I am fairly new to java and haven't used interfaces much, and this is what I imagine is a very basic question.

I define an interface, a second interface that extends it, and then a class which implements the second interface:

public interface I1 {
  public void doStuff();
}

public interface I2 extends I1 {
  public void doMoreStuff();
}

public class C2 implements I2 {
  public void doStuff(){
    // implements I1 as required
  }
  public void doMoreStuff(){
    // implements I1 as required
  }
}

I then want to invoke a method that has as an argument a collection of objects which implement the interface I1:

public class C3 {
   public static void doI1Stuff(List<I1> implementorsOfI1){
      // code here
   }
}

but I get the abovementioned error when I try something like

C2 aC2 = new C2();
List c2L = new List<I2>();
c2L.add(aC2);
C3.doI1Stuff(c2L);

What I've done seems reasonable to me as a java novice. Why doesn't it work, and what would a more experienced programmer do? I hope I've made very simple mistake somewhere and this is actually possible...
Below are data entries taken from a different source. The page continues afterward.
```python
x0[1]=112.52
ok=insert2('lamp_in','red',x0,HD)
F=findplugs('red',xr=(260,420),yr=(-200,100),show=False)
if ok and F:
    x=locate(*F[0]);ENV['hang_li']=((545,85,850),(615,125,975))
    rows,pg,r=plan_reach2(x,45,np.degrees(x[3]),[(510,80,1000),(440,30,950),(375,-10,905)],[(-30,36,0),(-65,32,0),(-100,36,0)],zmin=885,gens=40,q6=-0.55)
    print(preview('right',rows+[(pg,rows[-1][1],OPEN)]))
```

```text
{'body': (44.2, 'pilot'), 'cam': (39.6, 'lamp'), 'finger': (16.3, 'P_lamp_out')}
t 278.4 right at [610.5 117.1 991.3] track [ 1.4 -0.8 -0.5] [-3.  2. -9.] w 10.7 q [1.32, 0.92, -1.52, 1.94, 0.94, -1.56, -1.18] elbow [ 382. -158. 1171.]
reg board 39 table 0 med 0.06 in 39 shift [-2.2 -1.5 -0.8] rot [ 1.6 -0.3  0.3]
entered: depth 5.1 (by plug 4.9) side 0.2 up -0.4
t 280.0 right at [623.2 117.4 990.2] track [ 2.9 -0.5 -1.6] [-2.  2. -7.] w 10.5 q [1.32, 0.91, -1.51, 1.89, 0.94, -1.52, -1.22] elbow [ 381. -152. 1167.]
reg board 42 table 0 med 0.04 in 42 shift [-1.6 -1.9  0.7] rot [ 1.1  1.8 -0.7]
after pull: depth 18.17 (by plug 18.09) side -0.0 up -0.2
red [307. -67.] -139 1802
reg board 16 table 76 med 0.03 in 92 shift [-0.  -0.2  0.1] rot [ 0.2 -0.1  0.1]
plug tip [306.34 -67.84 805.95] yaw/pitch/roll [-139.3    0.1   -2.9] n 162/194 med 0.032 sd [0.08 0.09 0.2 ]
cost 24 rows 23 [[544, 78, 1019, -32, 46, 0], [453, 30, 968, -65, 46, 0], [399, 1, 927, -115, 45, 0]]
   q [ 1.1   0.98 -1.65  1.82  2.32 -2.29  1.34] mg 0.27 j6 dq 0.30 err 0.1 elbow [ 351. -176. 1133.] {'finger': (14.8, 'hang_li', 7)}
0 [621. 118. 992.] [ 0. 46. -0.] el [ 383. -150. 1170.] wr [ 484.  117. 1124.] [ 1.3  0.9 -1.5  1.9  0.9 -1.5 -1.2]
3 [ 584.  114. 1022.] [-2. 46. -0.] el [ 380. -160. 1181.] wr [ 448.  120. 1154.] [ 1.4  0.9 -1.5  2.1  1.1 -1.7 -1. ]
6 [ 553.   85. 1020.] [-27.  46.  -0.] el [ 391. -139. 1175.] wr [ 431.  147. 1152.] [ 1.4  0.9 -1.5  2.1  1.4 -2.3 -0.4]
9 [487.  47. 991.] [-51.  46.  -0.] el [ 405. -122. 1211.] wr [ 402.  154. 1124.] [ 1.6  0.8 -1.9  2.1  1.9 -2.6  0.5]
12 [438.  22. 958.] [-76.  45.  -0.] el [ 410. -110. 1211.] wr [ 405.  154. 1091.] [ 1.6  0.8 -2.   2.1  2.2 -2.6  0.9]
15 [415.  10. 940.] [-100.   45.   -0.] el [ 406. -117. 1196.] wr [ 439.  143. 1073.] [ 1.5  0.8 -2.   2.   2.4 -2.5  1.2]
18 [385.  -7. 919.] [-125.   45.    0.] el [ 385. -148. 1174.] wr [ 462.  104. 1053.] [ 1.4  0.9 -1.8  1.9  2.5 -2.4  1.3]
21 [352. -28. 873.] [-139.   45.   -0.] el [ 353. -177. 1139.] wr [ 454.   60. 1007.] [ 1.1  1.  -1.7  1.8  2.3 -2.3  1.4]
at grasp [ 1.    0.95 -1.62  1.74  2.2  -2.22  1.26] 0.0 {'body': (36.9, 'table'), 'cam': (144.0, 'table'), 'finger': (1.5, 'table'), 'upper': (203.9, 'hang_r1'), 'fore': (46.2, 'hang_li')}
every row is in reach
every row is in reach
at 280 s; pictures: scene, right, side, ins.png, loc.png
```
(revised question: it works (as replies stated) if I am dealing with a single C2 object, but not with a collection of them...)

like image 250
PGB Avatar asked Oct 20 '25 15:10

PGB


1 Answers

UPDATE

Ooops, your c2L is a List, not a List`. This should compile -- and it does for as it does for others who commented -- though it is dangerous for same reason I describe below. I will leave this answer here for now, but I can delete it if I find it is not useful


 public static void doI1Stuff(List<I1> implementorsOfI1)
 ...
 C3.doI1Stuff(c2L);

doI1Stuff expects a List<I1> but you are passing it a List<I2> which is not allowed. As strange as it sounds, "A bag of Apples is not a a bag of Fruit". The reason being that you can put any fruit in a Bag of Fruit, e.g. Banana but you can't do that with a Bag of Apple.

To relate it your example consider there is also a class C1 extends I1. doI1Stuff can add a C3 the paramer, breaking the contract. It might clarify to realize that your parameter is named wrong, it should be listOfImplementorsOfT1.

One way to fix your problem is to change the declaration to

 public static void doI1Stuff(List<? extends I1> implementorsOfI1)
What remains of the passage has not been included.